Potash est-elle une entreprise à valeur stratégique ?

Publié le 13/11/2010 à 00:00

Potash est-elle une entreprise à valeur stratégique ?

Publié le 13/11/2010 à 00:00

On ne sait même pas à quoi ça ressemble.

Pratiquement personne, au Québec, n'en a jamais vu, à moins d'être allé en Saskatchewan. Et à moins d'être un amateur de football et des Rough Riders, fiers adversaires des Alouettes, la Saskatchewan n'est pas précisément sur le circuit touristique courant.

Mais la potasse, alias l'or rose, vient de faire brusquement irruption dans nos vies.

Les investisseurs savent qu'elle correspond à un symbole boursier, POT, pour PotashCorp, une des vedettes de la Bourse de Toronto. Les producteurs agricoles, eux, regardent de près le cours de ce minerai déterminant dans la fabrication des engrais. La planète en a besoin pour augmenter le rendement des cultures au moment où il faut nourrir toujours plus de bouches.

Pour les politiciens canadiens, elle représente surtout un méchant casse-tête.

Doit-on ou non laisser PotashCorp passer à des mains étrangères ?

Ottawa a tranché. Il a dit non à la vente à BHP Billiton, parce que la transaction ne se traduirait pas en un gain net pour le Canada.

Je n'insisterai pas sur l'aspect boursier de la chose. Le seul fait que le cours de Potash n'ait que légèrement baissé après l'annonce du veto d'Ottawa démontre que les Anglo-Australiens de BHP ont essayé de nous en passer une p'tite vite en se manifestant tout juste après la récession. Les marchés financiers s'attendent à une hausse du prix de la potasse, donc à des profits juteux pour le plus important producteur mondial du genre. Dans les circonstances, même à 130 $ l'action, l'offre de BHP était mesquine.

Si on résume, l'opposition s'est manifestée essentiellement sur deux fronts : financier et politique.

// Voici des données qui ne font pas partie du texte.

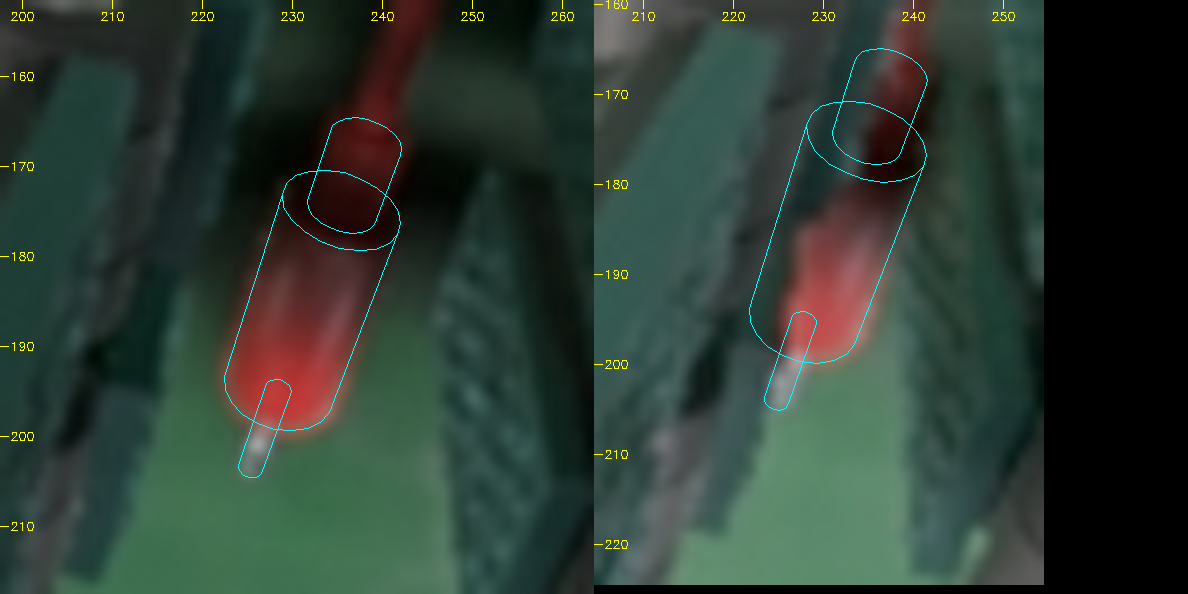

Les réserves des financiers n'avaient rien de patriotique. Il aurait probablement suffi que BHP soumette une meilleure offre pour obtenir l'appui des gestionnaires réticents. Dans les faits, la plupart des analystes ont maintenu leur prix cible sur Potash bien au-delà de son cours actuel dans les jours qui ont suivi le veto fédéral. On s'attend à ce que l'action grimpe, qu'elle soit portée par une meilleure rentabilité de l'entreprise ou par une offre plus généreuse que celle qui était sur la table. Cette première opposition était donc plutôt circonstancielle.

Il en va tout autrement de la fronde politique qui a surgi pour bloquer la transaction et qui a fini par forcer la main au gouvernement Harper. PotashCorp est une drôle d'entreprise canadienne, puisque son président et son bureau de direction logent à Chicago. Mais les gisements sont canadiens, tout comme le plus gros de ses activités. Et la potasse est un objet de fierté en Saskatchewan, autant que peut l'être, au Québec, l'hydroélectricité. Potash était d'ailleurs une société de la Couronne avant d'être privatisée en 1990. Le seul fait d'évoquer une mainmise extérieure sur l'entreprise a provoqué une commotion.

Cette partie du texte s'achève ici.